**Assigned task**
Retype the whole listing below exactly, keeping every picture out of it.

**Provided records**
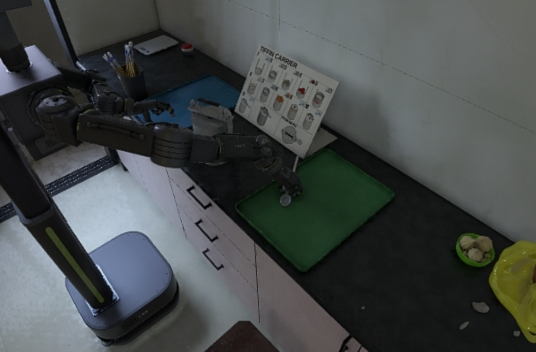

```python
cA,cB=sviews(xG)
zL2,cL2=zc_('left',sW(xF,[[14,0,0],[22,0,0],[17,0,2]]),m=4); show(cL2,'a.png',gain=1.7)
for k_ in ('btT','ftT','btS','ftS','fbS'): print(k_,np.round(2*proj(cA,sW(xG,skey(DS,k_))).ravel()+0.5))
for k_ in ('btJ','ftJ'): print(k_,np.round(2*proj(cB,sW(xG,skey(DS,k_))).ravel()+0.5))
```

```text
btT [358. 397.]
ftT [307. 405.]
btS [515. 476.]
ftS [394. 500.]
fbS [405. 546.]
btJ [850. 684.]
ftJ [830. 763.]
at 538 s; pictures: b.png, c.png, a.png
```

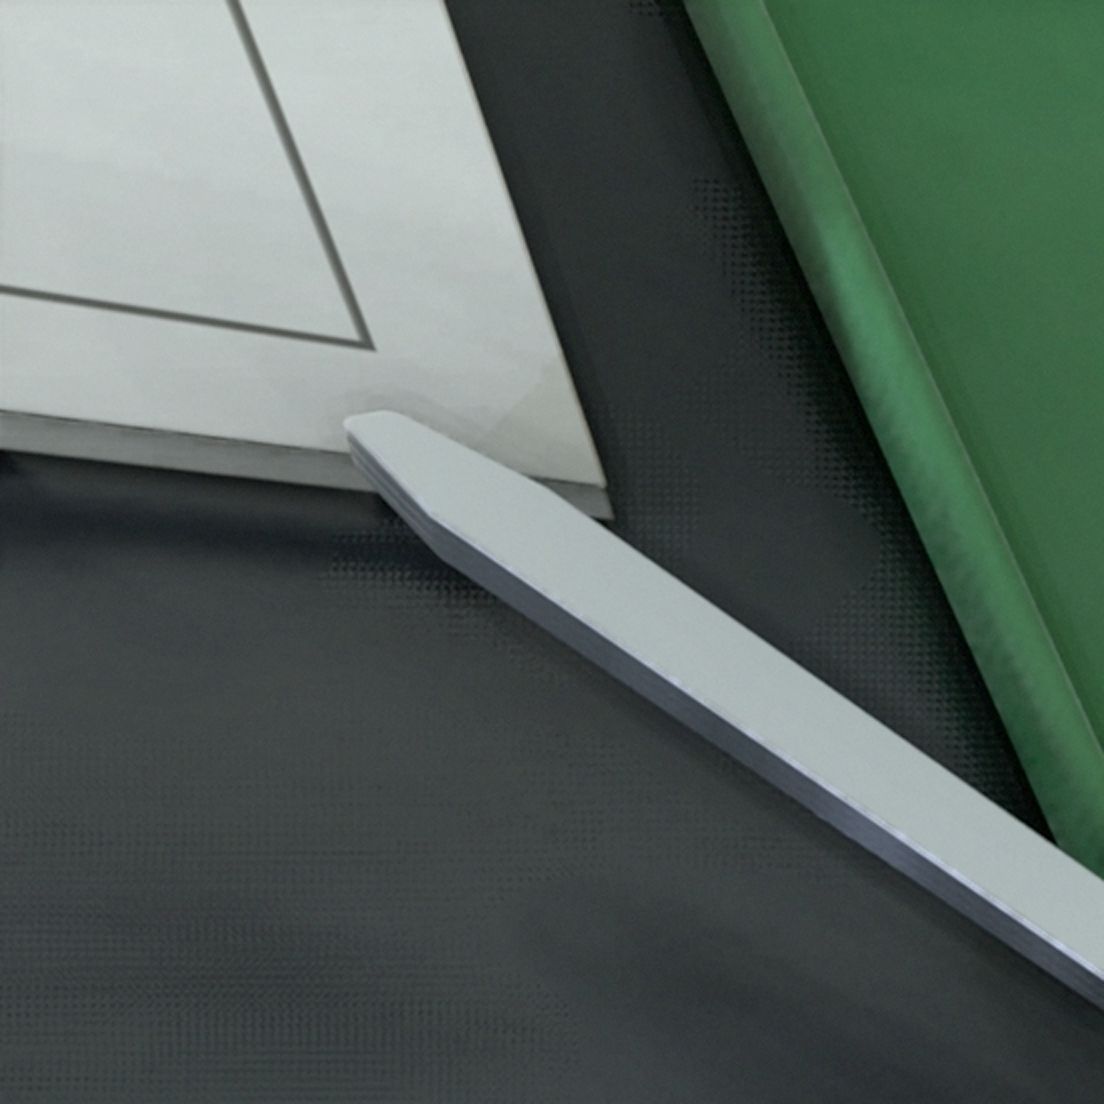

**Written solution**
```python
cA,cB=sviews(xG)
zL2,cL2=zc_('left',sW(xF,[[14,0,0],[22,0,0],[17,0,2]]),m=4); show(cL2,'a.png',gain=1.7)
for k_ in ('btT','ftT','btS','ftS','fbS'): print(k_,np.round(2*proj(cA,sW(xG,skey(DS,k_))).ravel()+0.5))
for k_ in ('btJ','ftJ'): print(k_,np.round(2*proj(cB,sW(xG,skey(DS,k_))).ravel()+0.5))
```

```text
btT [358. 397.]
ftT [307. 405.]
btS [515. 476.]
ftS [394. 500.]
fbS [405. 546.]
btJ [850. 684.]
ftJ [830. 763.]
at 538 s; pictures: b.png, c.png, a.png
```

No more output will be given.